Wharnsby: Leafs showed moxie against Penguins

Written By Unknown on Minggu, 10 Maret 2013 | 21.22

The Toronto Maple Leafs had the same amount of points after the first 24 games this year as they did last year. The question now becomes will the Maple Leafs have a better finish than last year?

The point the Toronto Maple Leafs earned in their 5-4 shootout loss to Sidney Crosby and the Pittsburgh Penguins was huge on Saturday.

Huge because they continued to exhibit plenty of fight despite a rough start from goaltender James Reimer and his teammates. Huge because they played well enough to overcome an early 3-1 deficit to tie the game at 4-4 before an excited crowd at Air

Canada Centre and gain that valuable point.

Huge because even though the Maple Leafs played well in back-to-back losses in Boston and at home to Pittsburgh, to start the second half of the condensed schedule with a pair of regulation-time defeats would have been distressing.

Distressing because the Maple Leafs faithful doesn't need a history lesson. Toronto started well this season with a 15-9-0 record for 30 points. But that was the same amount of points they amassed after a 14-8-2 start in 2011-12.

Everybody from the players to the front office to the fans felt a playoff berth was in the cards last year, too.

But then came the late season collapse. The Maple Leafs still were in eighth spot, three points ahead of the Washington Capitals with 24 games left on the docket. A 6-14-4 finish, however, buried a potential spot in the playoffs six-feet under.

Will it be different this time? Will the Maple Leafs end the longest current streak of playoff futility - seven seasons in a row - among the 30 NHL teams?

As the NHL season enters its final seven weeks, there are signs that this is a playoff team. The Maple Leafs appear to be better coached under Randy Carlyle than during Ron Wilson's time in Toronto. The players appear to have bought in.

More depth

The penalty killing has been better. The goaltending has been more consistent. With Nazem Kadri and Clarke MacArthur the offensive attack has more depth. With the addition of Frazer McLaren, Mark Fraser and Colton Orr's comeback the Maple Leafs has been tougher to play against.

As Carlyle has lamented many times in the past 10 days, there still is plenty of room for improvement. They need to be better at home, especially since 12 of their final 22 games will be played at the Air Canada Centre.

They also need to cut down on the number of shots they surrender (31.9 per game, 26th in the league). Still, the Maple Leafs seem to be on the track to host their first playoff game since May 4, 2004.

Take their last five games for example. They beat the New York Islanders, New Jersey Devils and Ottawa Senators for a three-game win streak in which the Maple Leafs particularly didn't play that well. But they rebounded with two better outings against two of the best teams in the East in the last two games. Unfortunately, for the Maple Leafs, they came away with only one out of a possible four points.

Now they embark on another difficult week.
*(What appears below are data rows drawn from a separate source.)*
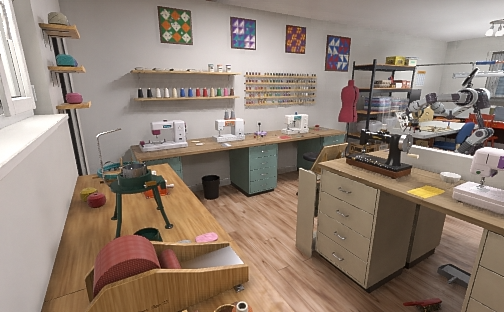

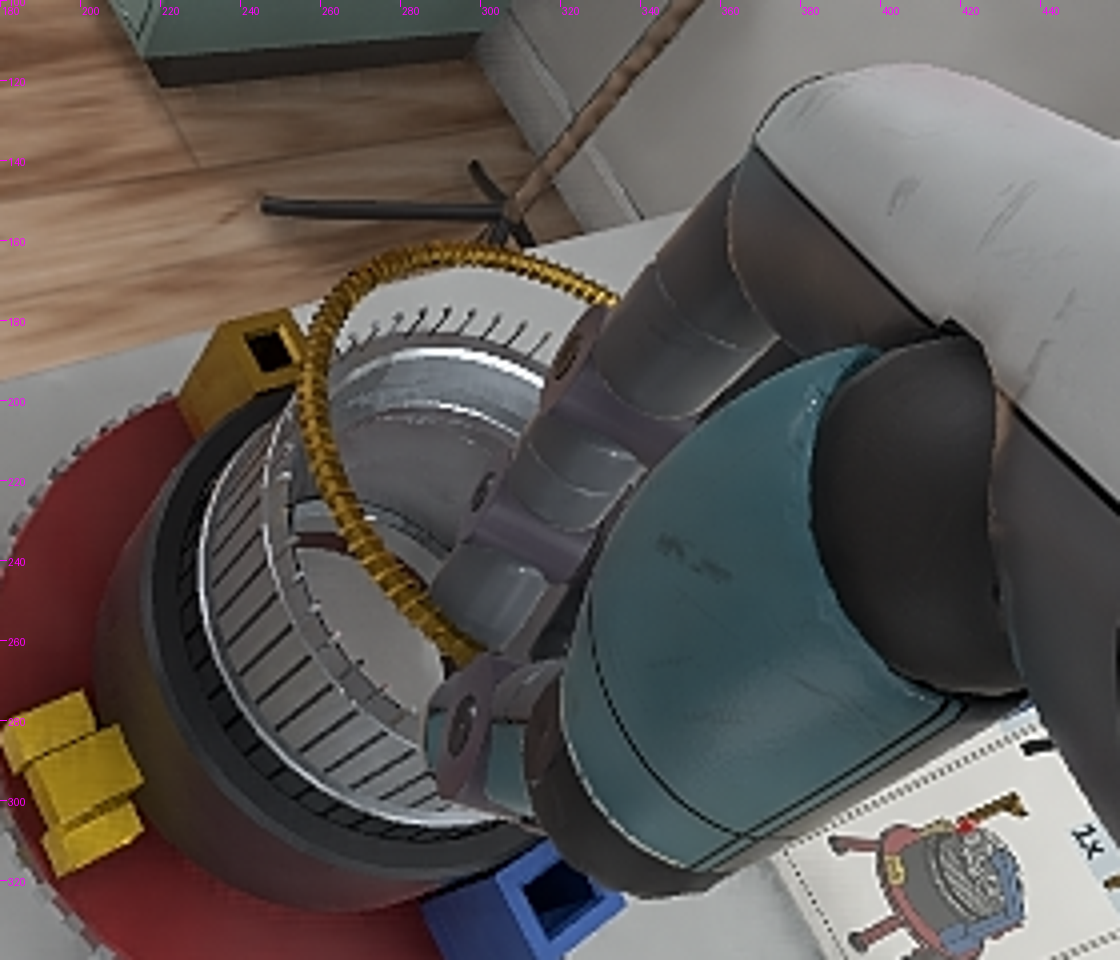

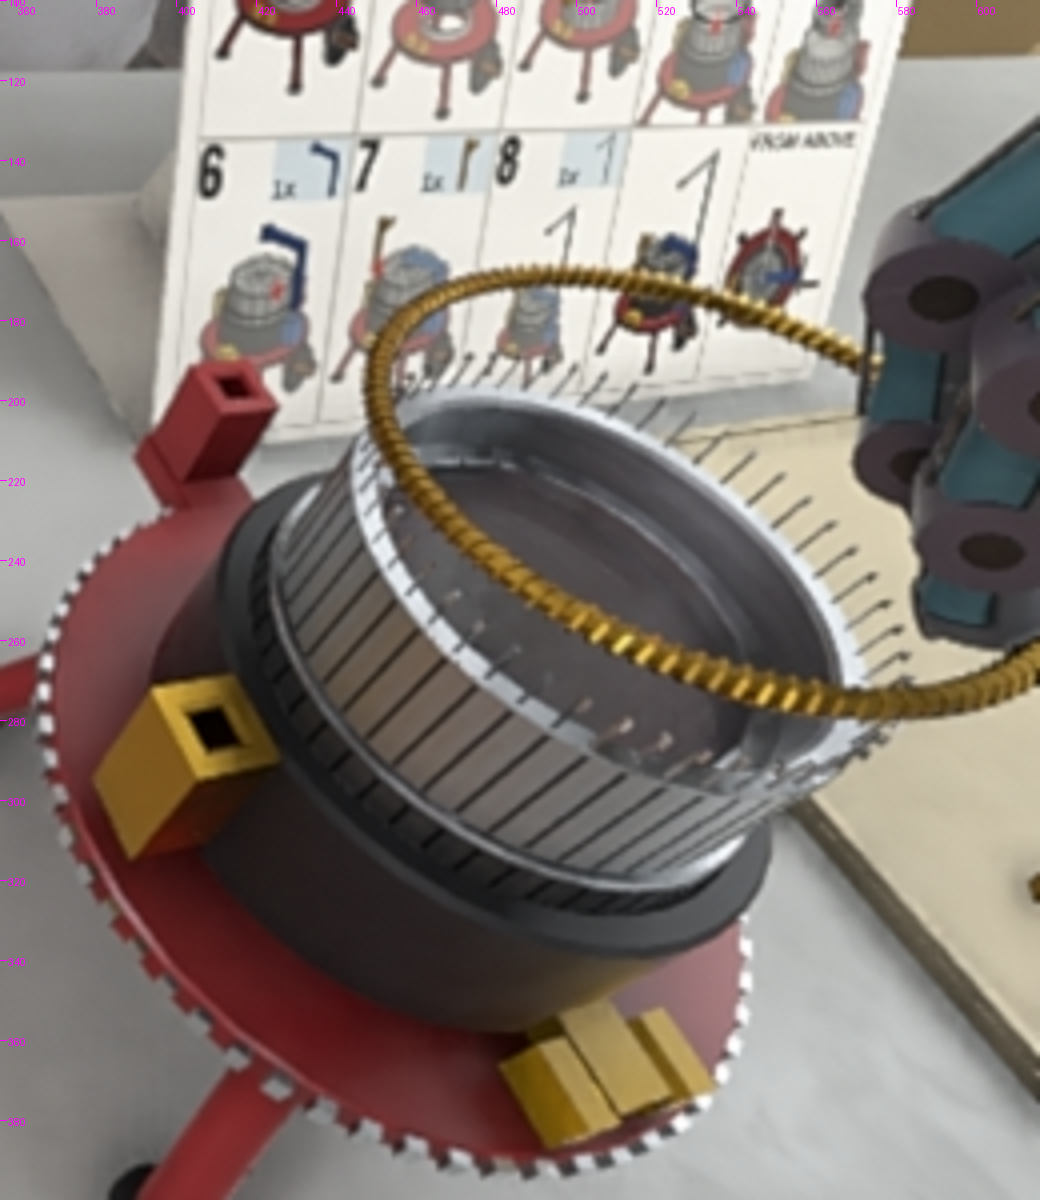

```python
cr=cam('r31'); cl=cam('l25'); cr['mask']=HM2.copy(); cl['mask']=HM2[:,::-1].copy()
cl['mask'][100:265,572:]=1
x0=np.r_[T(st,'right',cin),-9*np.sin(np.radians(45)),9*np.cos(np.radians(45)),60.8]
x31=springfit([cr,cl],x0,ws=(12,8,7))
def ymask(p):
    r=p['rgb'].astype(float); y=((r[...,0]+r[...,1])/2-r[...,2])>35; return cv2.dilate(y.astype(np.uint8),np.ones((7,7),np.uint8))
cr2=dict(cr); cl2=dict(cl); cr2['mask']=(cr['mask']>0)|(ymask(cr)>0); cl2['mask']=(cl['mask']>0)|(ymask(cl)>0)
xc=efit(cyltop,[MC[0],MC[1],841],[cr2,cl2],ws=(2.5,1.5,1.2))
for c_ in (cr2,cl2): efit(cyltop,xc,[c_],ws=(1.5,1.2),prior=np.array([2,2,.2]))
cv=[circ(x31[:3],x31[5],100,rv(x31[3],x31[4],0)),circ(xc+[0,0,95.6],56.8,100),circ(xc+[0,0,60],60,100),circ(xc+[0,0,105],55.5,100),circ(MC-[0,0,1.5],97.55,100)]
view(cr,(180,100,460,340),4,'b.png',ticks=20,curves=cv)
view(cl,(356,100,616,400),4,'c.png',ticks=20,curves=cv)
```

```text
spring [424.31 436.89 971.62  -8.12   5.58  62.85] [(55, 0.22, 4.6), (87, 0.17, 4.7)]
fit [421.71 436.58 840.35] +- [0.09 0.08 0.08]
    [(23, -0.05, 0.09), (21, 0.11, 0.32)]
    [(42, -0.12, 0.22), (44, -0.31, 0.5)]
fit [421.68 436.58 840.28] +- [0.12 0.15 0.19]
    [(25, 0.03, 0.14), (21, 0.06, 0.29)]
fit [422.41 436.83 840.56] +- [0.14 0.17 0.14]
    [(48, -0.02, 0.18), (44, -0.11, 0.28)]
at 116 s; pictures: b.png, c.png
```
They begin in Winnipeg on Tuesday, come back home to meet up with the Penguins again on Thursday and then they have a return date with the Jets next Saturday.

The Maple Leafs have 31 points with 22 games left. The consensus is that 54 points will be the number that pushes a team into the playoffs in the East. Twenty-three points in 22 games seems doable for Toronto.

But then again it did last year, too.